Also, their skeletal structure is called a test and has a curved pentagonal shape. A live sand dollar is patterned like an irregular circle, and it is covered by a velvet-like spine with a projection of “hairs” known as cilia. The cilia aids feeding by moving food to the mouth, located at the center under the sand dollar.

We have prepared this article on what sand dollars eat to create awareness and fill in any lack of information thereof.

What Do Sand Dollars Eat?

What Do Sand Dollars Eat
Sand dollars eat debris, small copepods, diatoms, and several other microscopic animals

Sand dollars are omnivores that eat debris, small copepods, diatoms, microscopic algae, crustacean larvae, and aquatic insects. Sand dollars are completely aquatic, and as a consequence, any terrestrial visitation is death-dealing. Due to this constriction, sand dollars mostly eat their neighbors. The sand dollar is quite similar to the starfish in the positioning of the mouth organ, located at the center and underneath both critters. 

What sand dollars eat also depends on the style they have applied during feeding time. A study in the Journal of Experimental Marine Biology and Ecology shows that sand dollars can eat deposited or suspended food particles. And it goes on to explain the repositioning required to access these foods. Deposited food particles refer to detritus, while suspended food is a mix of living and dead organic matter. 

So, sand dollars and their larvae would use a suspension-feeding system to get planktons, microalgae, and even the larvae of other bottom dwellers as the ocean current moves these particles from point to point.

Complete List Of Foods Sand Dollars Eat?

Sand dollars eat both animals and plant matter. However, seeing them for the first time might make you doubt and question how they can eat some of the organic matter. Their cilia catch these food particles and move them to the mouth of the creature.

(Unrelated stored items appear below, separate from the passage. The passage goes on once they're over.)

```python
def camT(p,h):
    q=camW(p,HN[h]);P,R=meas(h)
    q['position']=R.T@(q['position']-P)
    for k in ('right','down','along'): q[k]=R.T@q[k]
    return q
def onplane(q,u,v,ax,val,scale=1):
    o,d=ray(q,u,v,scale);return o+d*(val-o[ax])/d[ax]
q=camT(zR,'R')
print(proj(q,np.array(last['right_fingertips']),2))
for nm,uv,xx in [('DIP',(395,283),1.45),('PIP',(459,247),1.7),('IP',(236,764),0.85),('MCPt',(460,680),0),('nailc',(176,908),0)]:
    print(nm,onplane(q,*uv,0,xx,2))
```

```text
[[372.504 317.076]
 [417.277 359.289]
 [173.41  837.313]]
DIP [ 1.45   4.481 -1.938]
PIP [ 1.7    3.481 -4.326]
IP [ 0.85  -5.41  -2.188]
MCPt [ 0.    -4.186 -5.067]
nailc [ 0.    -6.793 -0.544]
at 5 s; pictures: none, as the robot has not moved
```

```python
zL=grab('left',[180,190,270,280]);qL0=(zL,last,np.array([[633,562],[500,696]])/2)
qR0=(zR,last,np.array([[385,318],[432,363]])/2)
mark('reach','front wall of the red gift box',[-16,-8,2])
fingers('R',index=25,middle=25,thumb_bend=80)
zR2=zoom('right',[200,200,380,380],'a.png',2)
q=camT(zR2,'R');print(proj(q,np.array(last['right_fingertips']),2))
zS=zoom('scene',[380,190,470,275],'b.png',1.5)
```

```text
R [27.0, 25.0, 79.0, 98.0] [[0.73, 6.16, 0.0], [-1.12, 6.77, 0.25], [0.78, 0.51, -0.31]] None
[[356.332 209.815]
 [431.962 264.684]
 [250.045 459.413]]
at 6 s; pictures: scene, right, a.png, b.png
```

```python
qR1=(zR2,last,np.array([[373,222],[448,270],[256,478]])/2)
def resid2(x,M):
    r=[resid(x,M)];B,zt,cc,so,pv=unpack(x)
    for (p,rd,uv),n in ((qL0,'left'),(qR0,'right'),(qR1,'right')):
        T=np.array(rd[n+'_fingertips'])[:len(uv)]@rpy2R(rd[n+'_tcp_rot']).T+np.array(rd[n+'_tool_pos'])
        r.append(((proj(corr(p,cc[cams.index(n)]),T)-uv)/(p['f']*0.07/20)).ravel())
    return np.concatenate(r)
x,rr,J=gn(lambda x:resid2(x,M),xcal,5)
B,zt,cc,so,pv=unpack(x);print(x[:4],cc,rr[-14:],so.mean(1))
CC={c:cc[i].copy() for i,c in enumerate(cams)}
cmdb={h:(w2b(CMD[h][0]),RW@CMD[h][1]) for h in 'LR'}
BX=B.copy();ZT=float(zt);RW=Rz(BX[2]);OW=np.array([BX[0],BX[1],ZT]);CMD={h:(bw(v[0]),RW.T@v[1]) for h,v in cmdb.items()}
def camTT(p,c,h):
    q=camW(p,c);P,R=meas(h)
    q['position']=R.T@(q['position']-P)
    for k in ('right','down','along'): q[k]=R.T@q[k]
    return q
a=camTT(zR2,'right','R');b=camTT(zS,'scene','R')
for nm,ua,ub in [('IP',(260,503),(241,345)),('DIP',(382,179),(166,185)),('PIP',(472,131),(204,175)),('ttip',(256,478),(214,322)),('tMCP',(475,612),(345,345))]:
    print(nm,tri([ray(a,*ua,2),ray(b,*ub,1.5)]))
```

Here’s a complete list of food sand dollars eat:

  • Flies
  • Planktons
  • small copepods
  • Diatoms,
  • Sponges
  • microscopic algae, 
  • Bivalve
  • Aquatic insects
  • crustacean larvae,
  • Kelp
  • Detritus
  • Larvae
  • Shrimp

How Do Sand Dollars Hunt For Food?

What Do Sand Dollars Eat

It takes sand dollars two days to digest what they eat

©Reptilian/Shutterstock.com

The spiny skin with cilia protrusion on both sides of the sand dollar is more than something to cover the skeleton. In addition to this essential function, the cilia are in charge of all motions, including transportation of food to the mouth.

Other motions necessary for hunting food, such as burrowing or creeping are equally enabled by cilia, as the sand dollar looks and sifts the sand of the ocean floor for what to eat. Another way the sand dollar has evolved is to swim on its side to catch any other organisms carried by the ocean current.

Sand dollars have five rows of “teeth,” which they use to catch prey and chomp on food. This should hasten their digestion, you would think, but the sand dollar takes approximately two days to digest meals. Another ingenuity of these animals is that they ingest sediments to help weigh them down. This adaptation ensures they are not swept away by the ocean current or eaten by predators.

What Do The Larvae of Sand Dollars Eat?

What Do Sand Dollars Eat - Sand Dollar In Hand

Sand dollar’s larvae eat mostly plankton

©k_lmnop/Shutterstock.com

The babies of sand dollars are omnivorous right from the start. Their conception happens depending on the whims of the ocean. This is because when sand dollars happen to breed, they do so by ejecting their sperm and egg into the environment they are in. If it so happens that the ocean is kind enough to bring the sperm and egg together, then a larva is begotten!

The larvae of sand dollars eat mostly plankton, and they are omnivorous right from the early stages. However, the plankton that would become food have to be very small (microscopic in fact) because the larvae are tiny themselves. With no parental protection and provision, it is a wonder that sand dollars are still in existence.

Who Competes With Sand Dollars For Food?

The majority of the members of the phylum Echinodermata are the sand dollars competitors. They do not just have the same features, but their behaviors are also similar. These invertebrates feed on plankton, algae, and detritus.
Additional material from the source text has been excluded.